The efficacy and safety of FMT was also investigated in CD. A pilot single center trial evaluated the effect of multiple FMTs on 25 CD patients complicated with intraabdominal inflammatory mass [180]. All patients received the initial FMT followed by repeated FMTs every 3 months. Clinical response and clinical remission at 3 months post the initial FMT were achieved in 68.0% (17/25) and 52.0% (13/25) of patients, respectively. The proportion of patients at 6 months, 12 months and 18 months achieving sustained clinical remission with sequential FMTs was 48.0% (12/25), 32.0% (8/25) and 22.7% (5/22), respectively. 9.5% (2/21) of patients achieved radiological healing and 71.4% (15/21) achieved radiological improvement.
Another randomized controlled trial determined the efficacy and safety of different methods of FMT, as a potential therapy for CD [181]. A total of 27 patients with CD were randomized to receive FMT by gastroscopy or colonoscopy; a second transplantation was performed 1 week later. Clinical remission, assessed 8 weeks after FMT, was achieved in 18 (66.7%); no significant difference was seen between the two methods. Moreover, microbiota diversity analyses showed that, compared to donors, CD patients showed a significant increase in operational taxonomic units (OUT, 117 vs. 258, p < 0.05) 2 weeks after FMT. In CD patients, FMT contributed to increase species richness, raising levels of Clostridium, Cronobacter, Fusobacterium, and Streptococcus.
Finally, a randomized, single-blind, sham-controlled pilot trial of FMT in adults with colonic or ileo-colonic CD was performed [182]. Out of the enrolled patients, 8 underwent FMT, while 9 received sham transplantation. The steroid-free clinical remission rates at 10 and 24 weeks post-FMT were 44.4% (4/9) and 33.3% (3/9) in the sham transplantation group, respectively, and 87.5% (7/8) and 50.0% (4/8) in the FMT group. The Crohn’s Disease Endoscopic Index of Severity (CDEIS) exhibited a decrease six weeks after FMT (p = 0.03) but not after sham transplantation (p = 0.8). Conversely, the C-reactive protein (CRP) level increased six weeks after sham transplantation (p = 0.008) but not after FMT (p = 0.5). Higher colonization by donor microbiota correlated with the maintenance of remission.
The efficacy of FMT in CD remains less established compared to UC, with mixed results reported in various trials.
Long-term follow-up studies have assessed the durability of FMT-induced remission in IBD patients [183,184]. While some patients maintain remission following FMT, others may experience disease recurrence over time, highlighting the need for further research into optimal maintenance strategies [185].
However, various clinical studies conducted to examine the effect of FMT on IBD have obtained inconsistent results, raising doubts about its effectiveness.
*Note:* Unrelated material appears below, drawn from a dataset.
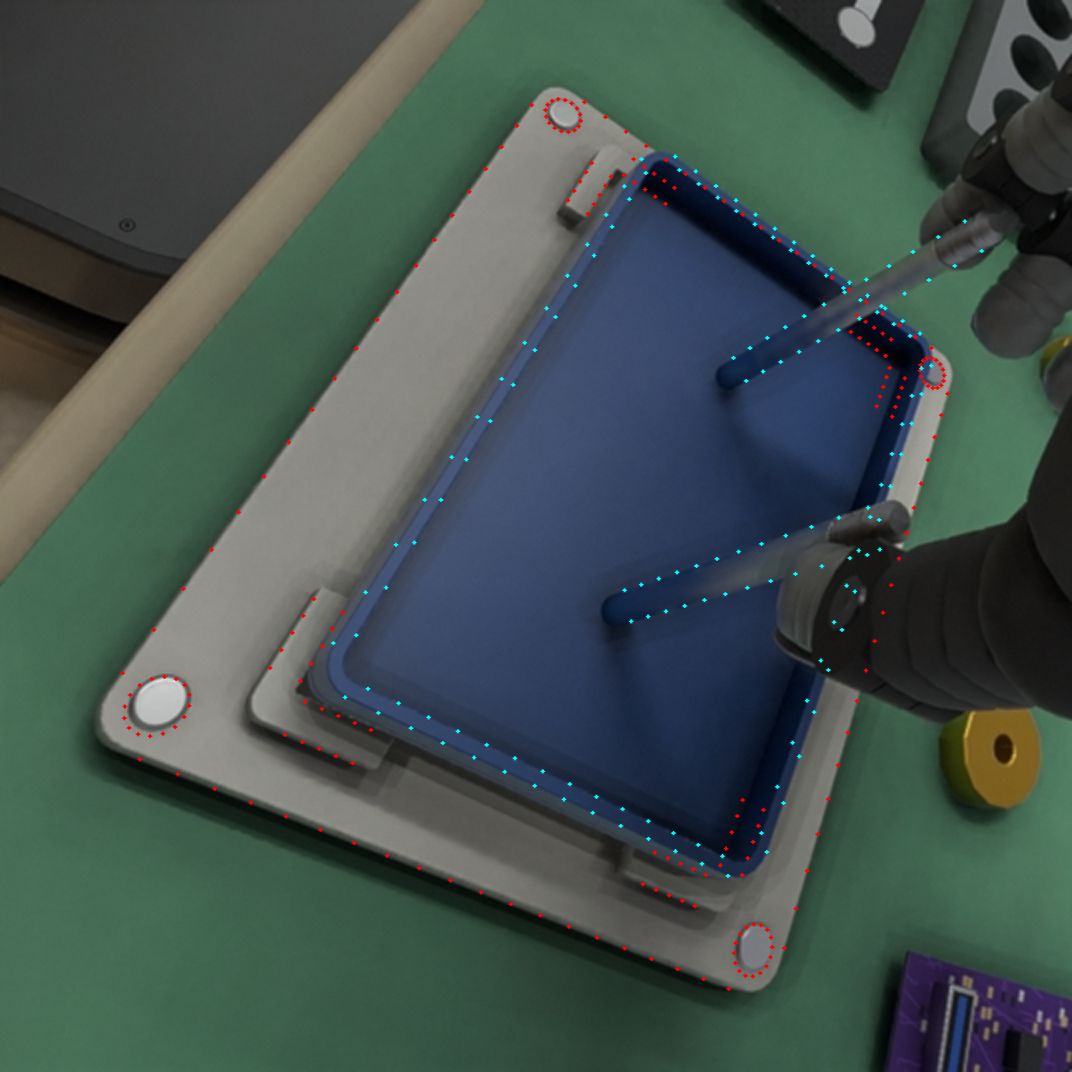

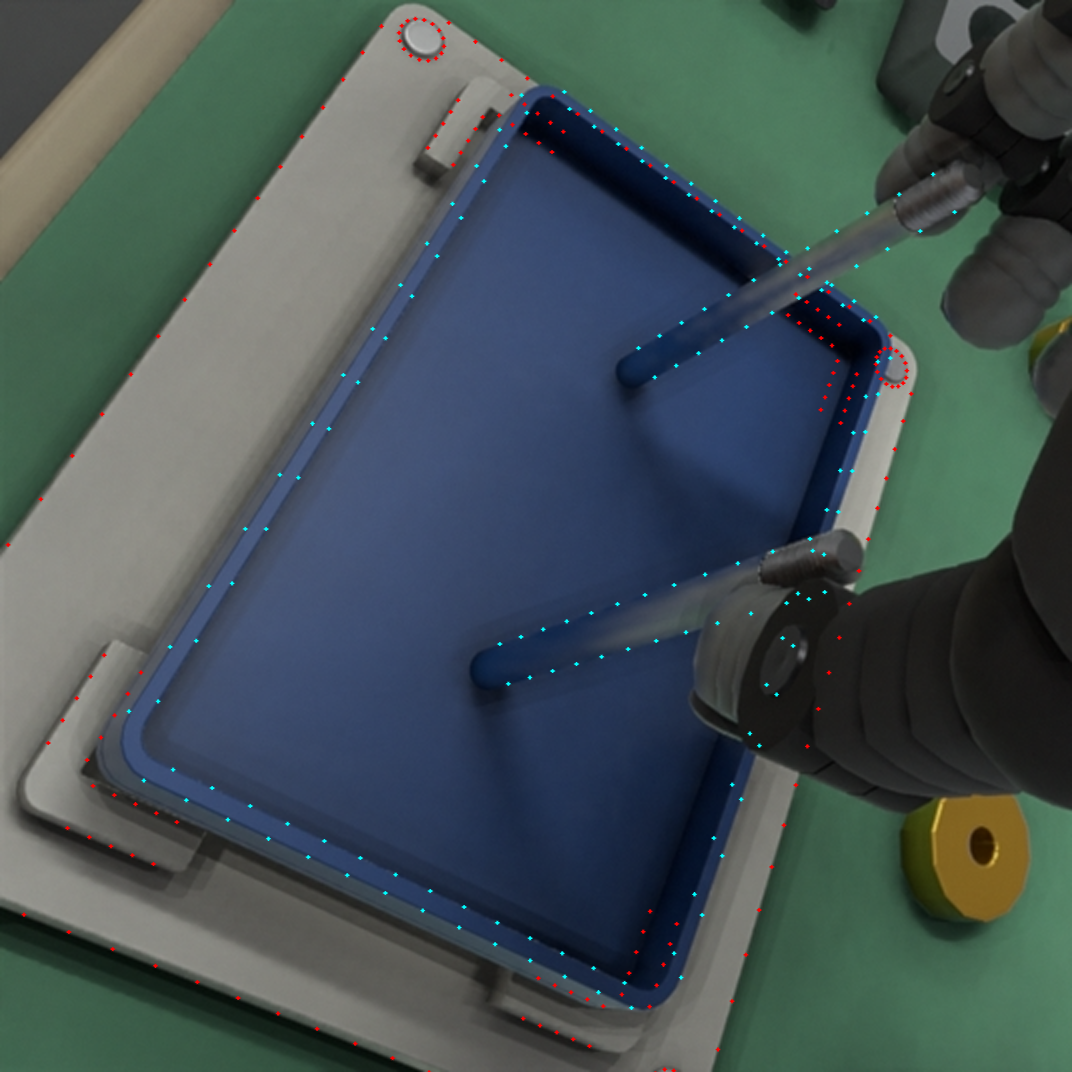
Available data suggest that the efficacy of FMT in treating IBD is not predictable. After 12 weeks of FMT, only one UC patient showed some improvement, as reported by Angelberger et al. [186]. Likewise, Suskind et al. observed no notable improvement in four children who underwent a single FMT administered via a nasogastric tube [187]. The variations in outcomes across clinical trials may stem from differences in disease pathology, donor selection criteria, FMT protocols, and individual responses to treatment. Concerns regarding the safety and effectiveness of FMT have hindered its widespread adoption for IBD management. FMT carries inherent risks, including the potential transmission of infectious agents from donor to recipient. Instances of severe infections, such as bacteremia and sepsis, have been documented post-FMT, underscoring the necessity for stringent donor screening and safety measures [188]. While most adverse events linked to FMT are mild and transient, such as gastrointestinal discomforts like bloating, diarrhea, and abdominal pain, more severe complications can arise, especially among immunocompromised individuals or those with underlying health conditions.
FMT holds promise as a potential therapeutic intervention for IBD, particularly in UC, where it has demonstrated efficacy in inducing remission in some patients. However, further research is needed to elucidate optimal protocols regarding donor selection, administration route, dosing, and long-term maintenance strategies. Additionally, safety considerations and potential adverse events must be carefully evaluated to ensure the overall benefit-risk profile of FMT in IBD patients.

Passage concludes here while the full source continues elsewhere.